After an injury, chemical cues emanating from a wound lure reparative fibroblasts in a process called chemotaxis. Cells migrate toward the wound guided by a flat, foot-like structure known as the lamellipodium, from “lamella” (thin sheet) plus “podium” (foot). Lamellipodia constantly probe forward, advancing a cell by means of the persistent cytoskeletal engine as it assembles and dismantles actin branches. Until recently, many investigators believed that lamellipodia might also interpret chemical signals released from wounded tissue. But a study from the Bear lab published March 2, 2012, in Cell shows it’s not that simple.

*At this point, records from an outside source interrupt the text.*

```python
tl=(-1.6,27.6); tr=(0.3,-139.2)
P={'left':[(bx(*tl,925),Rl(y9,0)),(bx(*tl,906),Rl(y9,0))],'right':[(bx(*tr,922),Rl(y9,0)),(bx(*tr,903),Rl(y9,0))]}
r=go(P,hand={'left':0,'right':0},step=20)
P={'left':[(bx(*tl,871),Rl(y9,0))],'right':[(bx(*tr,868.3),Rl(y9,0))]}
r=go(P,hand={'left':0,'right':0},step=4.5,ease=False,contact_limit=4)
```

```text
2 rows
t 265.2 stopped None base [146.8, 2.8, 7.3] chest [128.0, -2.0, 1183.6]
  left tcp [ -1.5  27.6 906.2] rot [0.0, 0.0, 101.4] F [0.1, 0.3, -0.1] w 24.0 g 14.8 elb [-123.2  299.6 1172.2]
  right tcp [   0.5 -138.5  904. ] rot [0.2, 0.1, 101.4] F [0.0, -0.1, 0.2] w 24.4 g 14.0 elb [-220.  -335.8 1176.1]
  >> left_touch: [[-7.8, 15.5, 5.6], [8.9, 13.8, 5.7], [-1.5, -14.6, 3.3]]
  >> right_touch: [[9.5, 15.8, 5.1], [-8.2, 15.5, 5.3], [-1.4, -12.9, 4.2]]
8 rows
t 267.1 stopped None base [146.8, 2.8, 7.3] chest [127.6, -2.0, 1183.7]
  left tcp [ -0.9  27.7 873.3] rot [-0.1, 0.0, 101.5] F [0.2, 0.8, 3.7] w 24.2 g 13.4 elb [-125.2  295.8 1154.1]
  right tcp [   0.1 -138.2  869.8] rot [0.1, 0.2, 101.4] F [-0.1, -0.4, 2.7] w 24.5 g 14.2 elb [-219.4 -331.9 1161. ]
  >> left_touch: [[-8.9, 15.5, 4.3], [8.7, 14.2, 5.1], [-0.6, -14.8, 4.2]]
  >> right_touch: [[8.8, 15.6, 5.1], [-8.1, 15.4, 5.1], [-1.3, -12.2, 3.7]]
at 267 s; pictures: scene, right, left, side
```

Bear genetically engineered fibroblasts without lamellipodia by depleting cells of the Arp 2/3 complex, blocking their ability to make highly branched actin. He then exposed the cells to traces of a growth factor “lure” normally secreted from wounds. Even though their primary means of locomotion had been cut out from under them, the cells were able to move toward the growth factor using less efficient protrusions.
“This was a surprise—everybody in the field assumed Arp 2/3 was essential for chemotaxis,” says Bear. On the other hand, the researchers reported, the loss of Arp 2/3 did adversely affect the ability of the cells to sense and respond to the surface they crawled over.
A fibroblast cell that has been depleted of several subunits of the Arp 2/3 complex and microinjected with purified Arp 2/3 complex to rescue the fan-shaped lamellipodia.